CHAPTER 38 #2
She pulled her handwritten copy of the family tree – such as it was – out of the Emmy folder, checked it against the dates on the letters .
. . May 1913. June, July . . . She read the names once again.
Mary, Elizabeth, George. She didn’t see how .
. . Could the letters have been written by someone in the next generation up?
But that would make her even older, that would make her not the Emmy Joanna had come to know at all.
She would guess from the tone of her letters that Emmy was abroad for the first time, writing excitedly to her – older?
– lover who she missed more than life itself.
Then it hit her. Lover . . . not husband.
Joanna stared into space. How could she have been so stupid?
Of course, Emmy wasn’t Edith or Mary or Elizabeth – because Emmy didn’t live here in Mulberry Farm Cottage.
She never had. She had sent the letters here, yes.
But not because she lived here, rather because her lover lived here. God . . . Her lover . . .
It explained why there was only one painting here – she must have given it to Rufus as a present but kept the others, or sold them maybe.
It explained why Emmy hated to be apart from him.
Their relationship was not one of stability nor security – at least not when the letters had been written.
They weren’t married, but they were very definitely in love.
It even explained why Emmy had referred to ‘finding a way through the mire’ and other comments that had made Joanna suspect their relationship might be more complex than she had at first assumed.

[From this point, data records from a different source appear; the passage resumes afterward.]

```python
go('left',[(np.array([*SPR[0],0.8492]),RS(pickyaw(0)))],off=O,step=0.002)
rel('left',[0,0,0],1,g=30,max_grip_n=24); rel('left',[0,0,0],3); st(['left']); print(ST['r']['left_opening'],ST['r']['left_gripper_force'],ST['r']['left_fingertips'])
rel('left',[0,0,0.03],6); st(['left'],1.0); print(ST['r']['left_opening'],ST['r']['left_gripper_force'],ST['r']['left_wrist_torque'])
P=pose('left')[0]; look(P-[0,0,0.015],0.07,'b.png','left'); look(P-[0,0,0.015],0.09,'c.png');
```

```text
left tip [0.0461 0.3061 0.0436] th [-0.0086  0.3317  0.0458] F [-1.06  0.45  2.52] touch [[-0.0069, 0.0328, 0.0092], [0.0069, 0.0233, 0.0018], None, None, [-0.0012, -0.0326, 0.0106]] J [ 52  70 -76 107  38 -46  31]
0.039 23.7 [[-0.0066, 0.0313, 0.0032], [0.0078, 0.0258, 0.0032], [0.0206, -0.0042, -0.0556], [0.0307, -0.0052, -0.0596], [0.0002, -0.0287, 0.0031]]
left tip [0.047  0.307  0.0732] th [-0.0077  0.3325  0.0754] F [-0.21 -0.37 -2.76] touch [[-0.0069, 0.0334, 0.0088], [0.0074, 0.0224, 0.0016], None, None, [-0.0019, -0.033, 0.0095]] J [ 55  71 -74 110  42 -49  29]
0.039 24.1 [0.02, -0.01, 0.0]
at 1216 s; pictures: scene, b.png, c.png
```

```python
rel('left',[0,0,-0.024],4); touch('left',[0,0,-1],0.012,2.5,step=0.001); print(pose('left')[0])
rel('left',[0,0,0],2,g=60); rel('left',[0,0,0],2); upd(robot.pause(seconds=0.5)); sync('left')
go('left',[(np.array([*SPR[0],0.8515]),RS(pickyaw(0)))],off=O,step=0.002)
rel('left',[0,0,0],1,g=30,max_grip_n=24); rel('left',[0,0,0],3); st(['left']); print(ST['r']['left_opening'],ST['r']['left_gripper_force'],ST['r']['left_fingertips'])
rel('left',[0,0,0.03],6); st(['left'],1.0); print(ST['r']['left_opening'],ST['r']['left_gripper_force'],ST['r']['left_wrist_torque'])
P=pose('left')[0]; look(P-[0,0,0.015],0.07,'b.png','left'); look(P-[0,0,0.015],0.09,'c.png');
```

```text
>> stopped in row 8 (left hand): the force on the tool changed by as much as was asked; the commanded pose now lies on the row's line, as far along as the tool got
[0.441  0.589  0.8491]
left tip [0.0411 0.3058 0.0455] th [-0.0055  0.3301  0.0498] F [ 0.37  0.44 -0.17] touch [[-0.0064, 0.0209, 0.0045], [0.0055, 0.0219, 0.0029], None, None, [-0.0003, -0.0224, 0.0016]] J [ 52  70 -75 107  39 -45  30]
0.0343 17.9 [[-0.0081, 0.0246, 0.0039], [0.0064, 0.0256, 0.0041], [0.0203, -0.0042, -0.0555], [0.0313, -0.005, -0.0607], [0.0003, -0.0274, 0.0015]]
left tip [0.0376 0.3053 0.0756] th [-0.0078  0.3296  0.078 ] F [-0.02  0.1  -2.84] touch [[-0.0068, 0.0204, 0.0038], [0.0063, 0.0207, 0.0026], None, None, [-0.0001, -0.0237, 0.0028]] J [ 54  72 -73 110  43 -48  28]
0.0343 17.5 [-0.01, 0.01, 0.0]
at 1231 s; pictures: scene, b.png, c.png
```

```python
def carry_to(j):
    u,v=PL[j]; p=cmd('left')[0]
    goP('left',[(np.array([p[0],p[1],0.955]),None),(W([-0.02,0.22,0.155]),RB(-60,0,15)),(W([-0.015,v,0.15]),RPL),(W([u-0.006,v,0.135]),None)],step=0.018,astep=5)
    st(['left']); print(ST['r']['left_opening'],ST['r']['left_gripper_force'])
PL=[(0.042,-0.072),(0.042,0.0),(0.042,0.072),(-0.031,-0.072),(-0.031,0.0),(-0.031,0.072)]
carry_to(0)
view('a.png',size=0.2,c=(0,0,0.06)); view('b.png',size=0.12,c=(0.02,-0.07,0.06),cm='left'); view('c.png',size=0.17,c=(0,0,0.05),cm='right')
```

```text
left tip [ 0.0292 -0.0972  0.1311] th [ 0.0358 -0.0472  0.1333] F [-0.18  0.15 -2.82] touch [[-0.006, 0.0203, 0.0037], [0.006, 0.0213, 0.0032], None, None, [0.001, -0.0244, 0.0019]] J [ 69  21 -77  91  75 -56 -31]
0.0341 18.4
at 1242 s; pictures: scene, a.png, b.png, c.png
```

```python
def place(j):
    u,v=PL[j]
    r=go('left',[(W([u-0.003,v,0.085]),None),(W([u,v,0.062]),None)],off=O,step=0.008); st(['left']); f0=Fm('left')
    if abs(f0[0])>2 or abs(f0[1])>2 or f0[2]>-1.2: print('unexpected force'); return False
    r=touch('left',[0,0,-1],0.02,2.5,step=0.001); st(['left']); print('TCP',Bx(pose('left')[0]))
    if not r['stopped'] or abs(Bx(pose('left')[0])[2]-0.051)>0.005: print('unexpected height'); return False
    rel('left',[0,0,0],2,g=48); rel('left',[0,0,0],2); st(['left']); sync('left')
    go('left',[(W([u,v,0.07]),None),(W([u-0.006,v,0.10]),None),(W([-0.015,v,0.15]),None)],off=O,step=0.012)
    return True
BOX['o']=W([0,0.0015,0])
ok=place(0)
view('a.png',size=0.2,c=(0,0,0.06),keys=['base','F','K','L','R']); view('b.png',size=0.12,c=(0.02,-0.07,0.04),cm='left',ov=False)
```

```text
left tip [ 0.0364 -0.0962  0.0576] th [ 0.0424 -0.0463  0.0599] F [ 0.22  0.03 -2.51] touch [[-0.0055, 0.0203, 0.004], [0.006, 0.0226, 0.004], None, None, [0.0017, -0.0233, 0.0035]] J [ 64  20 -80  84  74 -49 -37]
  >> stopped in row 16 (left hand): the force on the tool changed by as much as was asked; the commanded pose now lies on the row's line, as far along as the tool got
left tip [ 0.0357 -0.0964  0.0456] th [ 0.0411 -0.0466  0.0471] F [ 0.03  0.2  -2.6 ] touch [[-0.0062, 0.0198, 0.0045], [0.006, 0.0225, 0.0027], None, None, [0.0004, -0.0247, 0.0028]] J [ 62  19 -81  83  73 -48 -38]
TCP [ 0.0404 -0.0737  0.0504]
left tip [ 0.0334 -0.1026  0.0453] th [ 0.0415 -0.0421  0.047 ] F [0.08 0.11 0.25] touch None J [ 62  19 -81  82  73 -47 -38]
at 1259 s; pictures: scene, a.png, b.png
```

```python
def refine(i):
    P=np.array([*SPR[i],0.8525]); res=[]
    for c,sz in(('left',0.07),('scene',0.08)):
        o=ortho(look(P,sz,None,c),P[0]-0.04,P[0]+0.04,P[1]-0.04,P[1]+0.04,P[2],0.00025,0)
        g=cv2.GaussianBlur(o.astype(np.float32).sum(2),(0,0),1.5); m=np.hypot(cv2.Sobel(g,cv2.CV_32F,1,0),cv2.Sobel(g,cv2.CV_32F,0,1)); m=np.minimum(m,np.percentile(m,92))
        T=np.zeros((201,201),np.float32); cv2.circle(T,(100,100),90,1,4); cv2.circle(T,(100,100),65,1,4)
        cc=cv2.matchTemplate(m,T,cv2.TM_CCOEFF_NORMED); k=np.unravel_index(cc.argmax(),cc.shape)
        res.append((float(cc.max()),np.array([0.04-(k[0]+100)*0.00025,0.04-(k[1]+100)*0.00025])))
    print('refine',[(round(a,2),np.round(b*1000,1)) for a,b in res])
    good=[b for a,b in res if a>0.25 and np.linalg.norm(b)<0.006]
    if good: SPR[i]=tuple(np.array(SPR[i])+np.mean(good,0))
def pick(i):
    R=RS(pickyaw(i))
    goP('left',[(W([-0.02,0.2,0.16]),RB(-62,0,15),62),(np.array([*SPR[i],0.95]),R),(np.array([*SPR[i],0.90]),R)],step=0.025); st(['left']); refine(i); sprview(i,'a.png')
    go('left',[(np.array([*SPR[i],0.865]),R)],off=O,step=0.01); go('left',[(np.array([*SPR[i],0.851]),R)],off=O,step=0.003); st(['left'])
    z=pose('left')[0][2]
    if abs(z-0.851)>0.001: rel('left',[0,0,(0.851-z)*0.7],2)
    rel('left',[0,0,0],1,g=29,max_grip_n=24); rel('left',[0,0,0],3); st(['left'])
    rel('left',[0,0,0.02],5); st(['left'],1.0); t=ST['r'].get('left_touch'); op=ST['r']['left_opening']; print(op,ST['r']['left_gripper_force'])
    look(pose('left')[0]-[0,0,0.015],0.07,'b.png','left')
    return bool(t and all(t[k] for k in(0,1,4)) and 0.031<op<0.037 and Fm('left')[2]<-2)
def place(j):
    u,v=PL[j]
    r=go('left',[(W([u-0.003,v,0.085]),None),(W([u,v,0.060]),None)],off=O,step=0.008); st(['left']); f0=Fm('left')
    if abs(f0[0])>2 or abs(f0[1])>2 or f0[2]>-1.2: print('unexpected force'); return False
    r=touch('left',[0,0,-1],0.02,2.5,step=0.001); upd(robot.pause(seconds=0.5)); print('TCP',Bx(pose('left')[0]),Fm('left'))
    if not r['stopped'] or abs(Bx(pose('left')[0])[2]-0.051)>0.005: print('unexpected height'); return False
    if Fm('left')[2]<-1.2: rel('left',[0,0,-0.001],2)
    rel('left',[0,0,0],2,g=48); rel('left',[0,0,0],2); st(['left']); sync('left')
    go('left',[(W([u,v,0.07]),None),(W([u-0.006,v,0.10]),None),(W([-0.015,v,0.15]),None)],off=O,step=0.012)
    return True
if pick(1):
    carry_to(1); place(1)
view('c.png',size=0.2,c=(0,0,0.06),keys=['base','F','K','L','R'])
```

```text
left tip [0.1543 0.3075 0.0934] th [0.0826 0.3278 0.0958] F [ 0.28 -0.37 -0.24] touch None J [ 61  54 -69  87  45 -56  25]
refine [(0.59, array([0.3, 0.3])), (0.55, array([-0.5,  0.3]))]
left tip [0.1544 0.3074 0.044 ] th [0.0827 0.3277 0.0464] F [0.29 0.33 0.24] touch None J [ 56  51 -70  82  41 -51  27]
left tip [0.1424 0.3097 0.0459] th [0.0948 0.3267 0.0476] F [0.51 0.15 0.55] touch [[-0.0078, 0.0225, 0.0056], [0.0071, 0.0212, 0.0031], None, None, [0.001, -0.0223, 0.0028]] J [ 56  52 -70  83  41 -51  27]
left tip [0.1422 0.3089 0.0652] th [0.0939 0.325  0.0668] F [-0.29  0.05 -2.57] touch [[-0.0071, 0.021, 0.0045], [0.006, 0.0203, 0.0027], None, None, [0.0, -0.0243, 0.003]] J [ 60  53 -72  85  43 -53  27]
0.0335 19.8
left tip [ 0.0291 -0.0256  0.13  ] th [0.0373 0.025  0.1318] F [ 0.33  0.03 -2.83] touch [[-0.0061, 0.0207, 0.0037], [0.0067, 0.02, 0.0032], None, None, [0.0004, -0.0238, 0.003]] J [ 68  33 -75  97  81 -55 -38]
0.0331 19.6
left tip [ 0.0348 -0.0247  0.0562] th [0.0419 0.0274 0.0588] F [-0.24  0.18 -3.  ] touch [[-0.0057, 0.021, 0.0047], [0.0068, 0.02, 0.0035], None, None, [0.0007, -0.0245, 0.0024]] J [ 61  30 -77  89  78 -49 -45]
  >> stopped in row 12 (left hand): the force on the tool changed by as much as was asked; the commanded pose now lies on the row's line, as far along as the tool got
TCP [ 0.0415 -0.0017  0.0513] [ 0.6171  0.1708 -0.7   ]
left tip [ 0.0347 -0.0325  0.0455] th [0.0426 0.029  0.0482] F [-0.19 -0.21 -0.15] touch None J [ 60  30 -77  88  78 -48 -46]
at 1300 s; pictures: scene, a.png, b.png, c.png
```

Joanna held the letters closer to her breast, sniffed the old, faintly musty scent of the browned, crinkled paper, tried to get her thoughts in order.
It would be the person who had received the letters who would have them, to keep, to reread, to hide, not the person who had written them.
So . . . She held them away from her once more.
Rufus was not Emmy’s husband, but her lover, her dearest, her heart’s love.
And . . . Oh, my God. Was Rufus a real name?
A pet name? A nickname? Rufus could be anyone.
She looked around the room, her room. It had seen her through her childhood, her adolescence, and now her separation from Martin.
And the Venetian bridge painting had always been here on the wall, so familiar that until she’d found the letters, she’d been almost blind to it.
The signature on the painting . . . She moved closer.
Well, it was definitely an S and then a long squiggle which was slashed across.
After finding the letters, she’d assumed it was Emmy Shepherd.
But she could see now that what she had thought was a ph was more likely to be a double l, and the first h might not be an h at all . . .
She sat down on the bed again. Rufus had lived here.
And he could be older than Emmy – that would work.
Once more, she scrutinised the family tree.
Could Rufus have been William’s father, her great-great-grandfather Edward, whose name had been on the census form as head of the household?
Or would he have been too old for Emmy? Or could it have been an uncle perhaps?
Or even her great-grandfather William himself?
Had he once been in love with Emmy before he married the rather stern-looking Edith?
It was possible. It was even possible, she supposed, that he’d met Emmy after his marriage to Edith.
Edith, as Joanna had already observed, looked neither well nor happy.
Whereas William . . . Joanna began to sift through the photos that Harriet had given her.
Rufus? Didn’t that mean . . . ? She was almost certain . . .
She got to her feet, still holding the contents of the Emmy folder, returned to her laptop and looked it up.
Rufus. Latin. Meaning red-haired. Joanna sat back in her chair.
Yes. So . . . Emmy might have called him (whoever he was) Rufus, not because that was his given name, but because .
. . he had red hair. She thought of the couple she’d seen under the mulberry tree in Lisbon.
Emmy and Rufus – the man with red hair. It was mind-blowingly simple.
And he had lived here. He . . . whoever he was.
She stared out of the window. The farmyard was empty now; Harriet was probably in the barn collecting eggs.
Joanna traced a pattern on the window with her fingertip.
She was no nearer to finding out who Emmy really was – her surname was indecipherable from the signature on the painting and all Joanna had discovered was that it probably wasn’t Shepherd.
Which meant, unless she had gone on to marry a Shepherd – if Rufus even was a Shepherd – that Emmy wasn’t an ancestor of Joanna’s at all.
She sighed. It was a disappointment. And she had felt so close to Emmy.
But was Rufus an ancestor? This was more than possible, given her new theory.
Joanna had all the old photographs that might give her a clue as to Rufus’s identity, but how could she recognise red hair from a faded sepia photo?
As for the red-headed man she’d seen under the mulberry tree in Lisbon, she hadn’t seen his face clearly enough, his features had been little more than a blur.
Still . . . Joanna smiled. She felt more confident than before. She was making decisions. She was on her way to Prague. And things were beginning to fall into place: in this story from the past that had drawn her in; maybe in her own life too.